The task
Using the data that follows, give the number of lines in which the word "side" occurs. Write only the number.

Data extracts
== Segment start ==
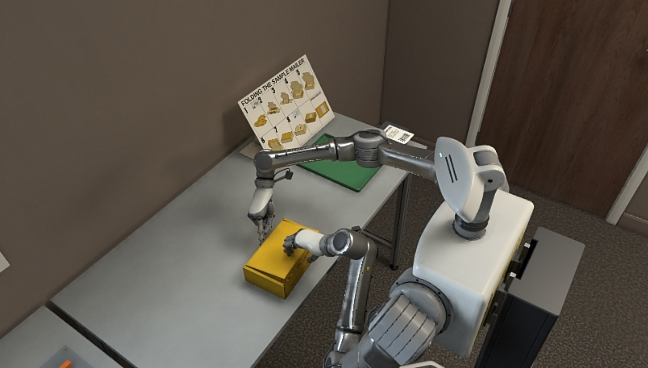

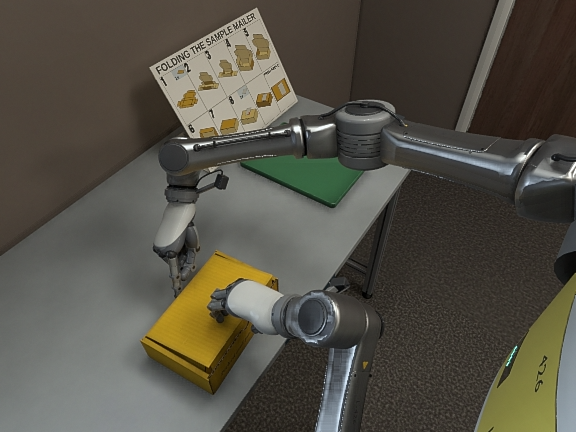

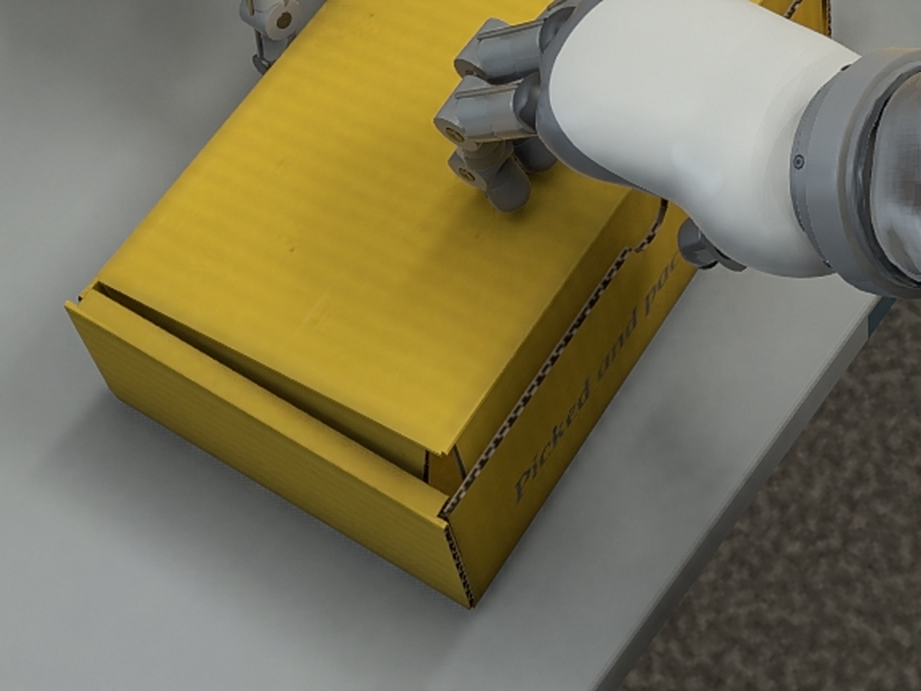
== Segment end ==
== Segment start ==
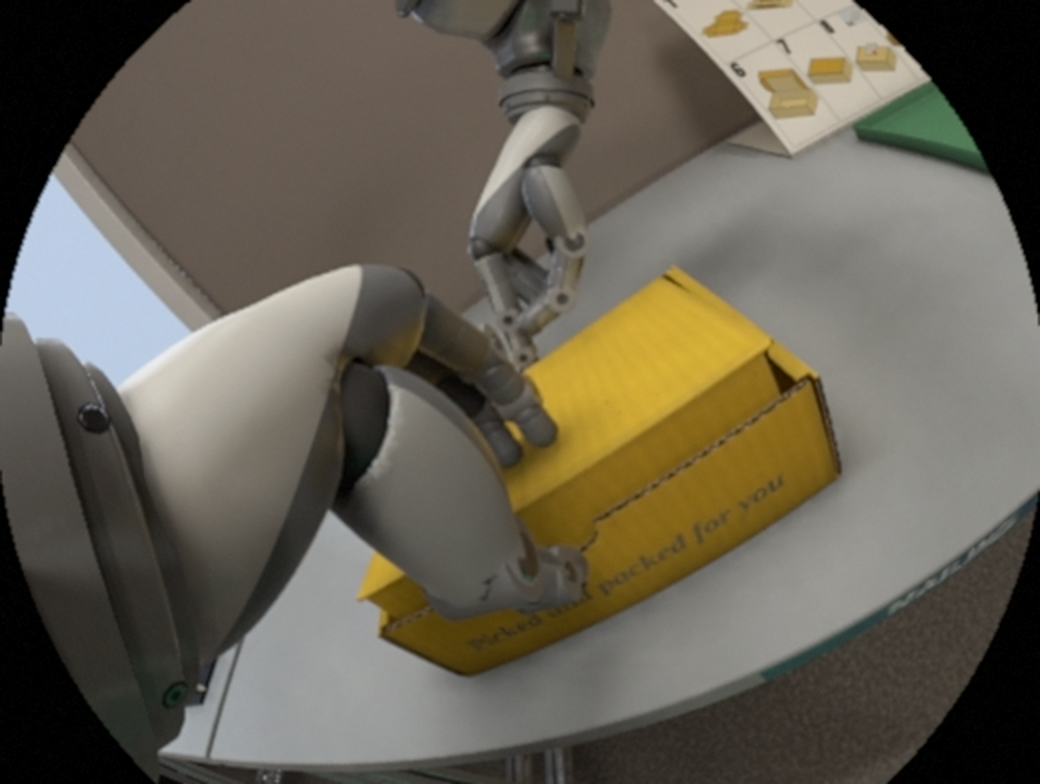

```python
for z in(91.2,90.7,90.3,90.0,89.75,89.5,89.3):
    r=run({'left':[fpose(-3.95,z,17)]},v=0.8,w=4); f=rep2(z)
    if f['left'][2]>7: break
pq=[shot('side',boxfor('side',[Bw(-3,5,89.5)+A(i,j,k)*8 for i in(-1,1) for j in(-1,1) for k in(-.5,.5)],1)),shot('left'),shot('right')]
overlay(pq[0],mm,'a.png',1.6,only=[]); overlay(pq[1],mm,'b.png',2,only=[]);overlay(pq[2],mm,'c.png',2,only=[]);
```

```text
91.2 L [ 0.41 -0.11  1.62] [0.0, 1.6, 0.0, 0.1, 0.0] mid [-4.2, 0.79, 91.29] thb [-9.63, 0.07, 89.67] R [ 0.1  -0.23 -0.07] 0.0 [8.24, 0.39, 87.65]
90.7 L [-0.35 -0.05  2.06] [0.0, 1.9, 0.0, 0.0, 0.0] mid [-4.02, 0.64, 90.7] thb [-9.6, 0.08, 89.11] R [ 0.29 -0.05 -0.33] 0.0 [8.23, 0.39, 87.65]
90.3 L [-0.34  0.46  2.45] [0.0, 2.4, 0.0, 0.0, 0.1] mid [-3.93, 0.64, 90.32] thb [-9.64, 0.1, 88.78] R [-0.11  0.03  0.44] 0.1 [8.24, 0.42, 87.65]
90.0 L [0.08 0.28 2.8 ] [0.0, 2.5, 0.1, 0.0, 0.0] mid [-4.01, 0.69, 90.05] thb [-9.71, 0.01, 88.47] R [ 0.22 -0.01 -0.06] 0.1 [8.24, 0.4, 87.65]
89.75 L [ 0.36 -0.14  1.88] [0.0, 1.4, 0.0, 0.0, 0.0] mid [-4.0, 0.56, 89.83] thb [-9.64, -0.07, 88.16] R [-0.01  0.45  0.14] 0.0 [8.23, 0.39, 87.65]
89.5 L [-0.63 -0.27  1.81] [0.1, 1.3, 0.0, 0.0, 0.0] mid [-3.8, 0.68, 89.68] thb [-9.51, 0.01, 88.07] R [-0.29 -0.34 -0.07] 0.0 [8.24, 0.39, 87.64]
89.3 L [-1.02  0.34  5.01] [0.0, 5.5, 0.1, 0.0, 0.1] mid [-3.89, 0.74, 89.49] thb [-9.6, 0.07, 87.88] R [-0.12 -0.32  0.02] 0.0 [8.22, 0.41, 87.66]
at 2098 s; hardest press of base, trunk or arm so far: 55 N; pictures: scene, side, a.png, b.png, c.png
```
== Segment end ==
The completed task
2